Desplazamientos y escrituras en la obra de Joaquín Torres García

Durante los años de Universidad mientras participaba en actividades colectivas de investigación -seminarios, coloquios o congresos- lo más frecuente fue que lo hiciera sobre temas literarios; es de esas intervenciones de las cuales conservé información detallada más precisa. Se advertía a partir de los años noventa un cambio sostenido de orientación en las cátedras y centros de interés, tanto de profesores como de estudiantes. Sumado ello -por razones financieras y de moda creo recordar- a la idea de lo interactivo, multidisciplinario, cruce epistemológico, que también podría llamarse alquimia textual omitiendo la piedra filosofal, carnestolendas sin dios Momo. Situación de la recherche forzando a malabares de organización, que algunas veces eran estimulantes y otras hacían surgir criaturas monstruosas. Se abatían barreras de especialización tanto del corte literatura/civilización, como las regiones geográficas o los tiempos en torciones ortopédicas que podían fusionar la Edad Media con postmodernidad. Pasé sin quererlo por el circuito de ese período de transición; justo para ver las últimas luces del apogeo de la novela latinoamericana y el entusiasmo cotrovertido por la revolución cubana. La España peregrina se plegaba ante la movida y la Leonor machadiana era travestida por las chicas Almodóvar; más a lo lejos se distinguían los estandartes multicolores del género y escuchaban los tambores post coloniales.

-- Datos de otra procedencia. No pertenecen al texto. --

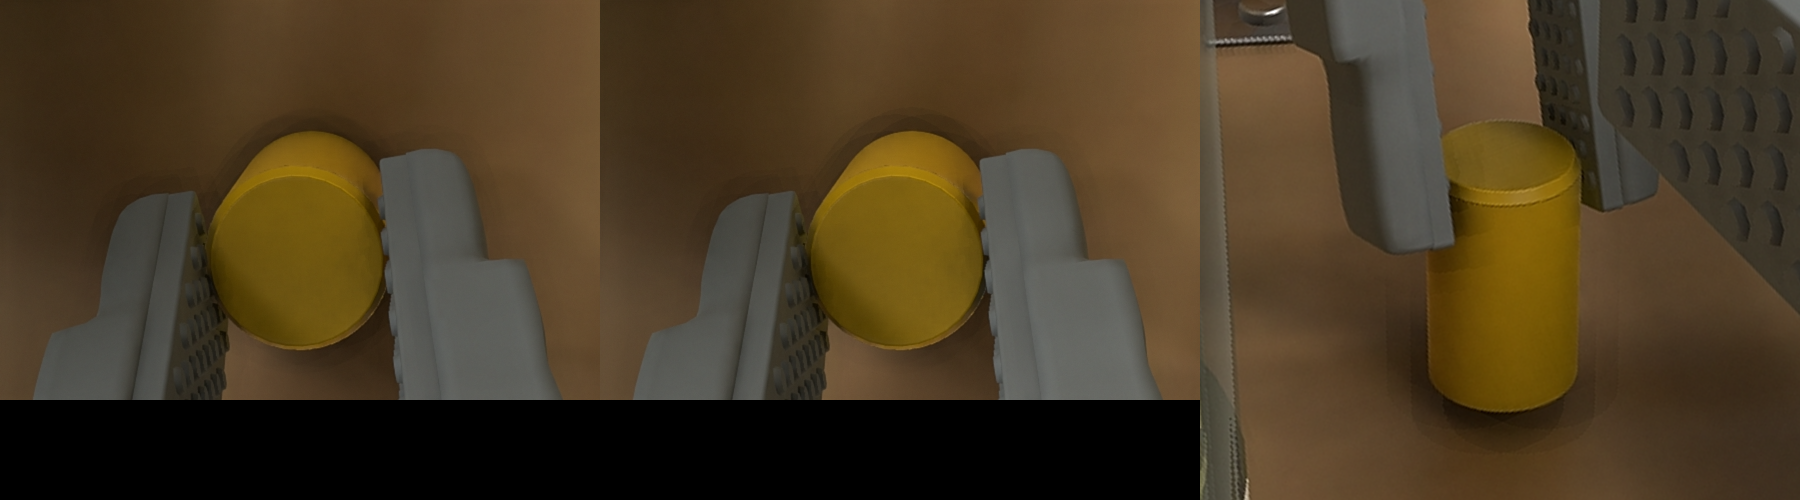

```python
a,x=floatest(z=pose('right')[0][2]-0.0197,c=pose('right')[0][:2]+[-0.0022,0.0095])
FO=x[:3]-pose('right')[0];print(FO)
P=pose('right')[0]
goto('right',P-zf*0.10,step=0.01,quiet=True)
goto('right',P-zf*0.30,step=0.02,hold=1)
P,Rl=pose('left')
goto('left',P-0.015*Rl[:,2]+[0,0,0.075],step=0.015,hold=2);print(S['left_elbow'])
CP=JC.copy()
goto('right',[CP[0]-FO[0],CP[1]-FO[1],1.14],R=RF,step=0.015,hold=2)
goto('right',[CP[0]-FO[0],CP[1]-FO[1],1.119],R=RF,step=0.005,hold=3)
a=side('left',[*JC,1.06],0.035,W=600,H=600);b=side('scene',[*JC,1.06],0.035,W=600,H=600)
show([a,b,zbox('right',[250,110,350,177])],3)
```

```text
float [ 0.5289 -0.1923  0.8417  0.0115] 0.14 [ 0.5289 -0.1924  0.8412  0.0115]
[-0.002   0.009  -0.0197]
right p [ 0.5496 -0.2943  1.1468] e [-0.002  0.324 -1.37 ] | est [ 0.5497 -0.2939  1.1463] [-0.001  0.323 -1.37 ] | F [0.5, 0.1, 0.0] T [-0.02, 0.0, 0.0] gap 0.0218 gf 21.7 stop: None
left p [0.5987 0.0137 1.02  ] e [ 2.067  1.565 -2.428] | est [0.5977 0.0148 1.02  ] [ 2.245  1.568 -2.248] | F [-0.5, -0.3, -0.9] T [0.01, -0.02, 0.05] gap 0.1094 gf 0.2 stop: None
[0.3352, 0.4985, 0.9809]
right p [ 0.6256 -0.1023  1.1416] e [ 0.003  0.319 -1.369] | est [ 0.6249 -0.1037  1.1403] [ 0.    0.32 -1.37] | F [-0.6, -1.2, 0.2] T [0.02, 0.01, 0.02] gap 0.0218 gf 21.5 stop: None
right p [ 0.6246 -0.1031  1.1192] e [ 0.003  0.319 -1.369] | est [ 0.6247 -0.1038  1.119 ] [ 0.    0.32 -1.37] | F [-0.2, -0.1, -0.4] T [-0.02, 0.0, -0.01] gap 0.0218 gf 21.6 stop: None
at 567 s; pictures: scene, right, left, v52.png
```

Es así que recuerdo haber participado en alguna actividad sobre emigraciones y exilios; era bien cierto que los golpes de Estado en América latina daban materia para todo ello, si bien la baraja crítica ya comenzaba a salir confusa. En esos casos había protocolos poderosos, testimonios tristes que desaniman toda controversia, confusión entre sociología y poética, muchas contribuciones equivalentes ante los cuales, al leer el título de la ponencia se adivinaba la tonalidad de las conclusiones finales, habiendo como una suerte aceptada de redención histórica. En aquella oportunidad traté de hacer un aporte que fuera a la vez pertinente y original, es decir con algo uruguayo que conociera de antes, se adecuase a lo pedido por los organizadores y orientara la focal hacia la abstracción. El caso de Joaquín Torres-García era luminoso y las razones están explicitadas en el ensayo; lo que el auditorio ignoraba, era que estaba sintetizando material utilizado para mi tesis sobre Torrse-García defendida en la Universidad Autónoma de Barcelona.

Desde joven me interesó el personaje y su producción en varios registros; quizá la empatía sería sin secuelas personales si J T-G hubiera limitado su tarea al taller y los pinceles, al trato con discípulos y galeristas. Dejó por el contrario una obra escrita intensa, que primero leí con curiosidad al punto de procurarme la casi totalidad de sus primeras ediciones. Luego, al instalarme en Barcelona elegí ese corpus como tema del Doctorado. Las razones menos intelectuales pueden comprenderse fácil: el itinerario entre España y Uruguay similar en el tiempo al de mi propia familia, dos temporadas descubriendo la Barcelona que guardaba trazas del paso de Torres-García. Los murales magníficos de la Generalitat en el patio de los naranjos, bibliotecas comarcales de ciudades del interior catalán tras sus escritos, las mismas galerías de Arte del novecientos, cafés como “Els quatre Gats” de la calle Montsió y barrios recoletos de la ciudad que trepan por las colinas cercanas. Estando interesado de forma prioritaria por nuestra literatura, quería indagar en diagonal eso del ser uruguayo de otra manera que escribiendo y creo haberlo logrado. Si bien trabajé los papeles teóricos, me obligué para aprender a ver lo otro velado a estudiar estética y cambiar varias horas semanales de biblioteca por obras de Museos, lo que sumaba un universalismo reflexivo en expansión. Una vez dentro del sistema Torres-García fue fascinante observar su sana ambición por salir de la zona de confort. Batallando contra obstáculos sociales de todo tipo, determinado hasta el agotamiento por crear el espíritu de otra escuela/estilo que se midiera probándose con las escuelas pictóricas del siglo XX. Estoy convencido que la mirada torresgarciana sobre la pintura mejoró mis atributos de la lectura; después los acomodos azarosos de la existencia hicieron de lo suyo. Cuando compré en Montevideo la primera edición de “Historia de mi vida” ni pensaba que terminaría viviendo en París; en cuanto a la experiencia de New York es ya tarde en esta vida y prefiero dejarlo para la próxima reencarnación.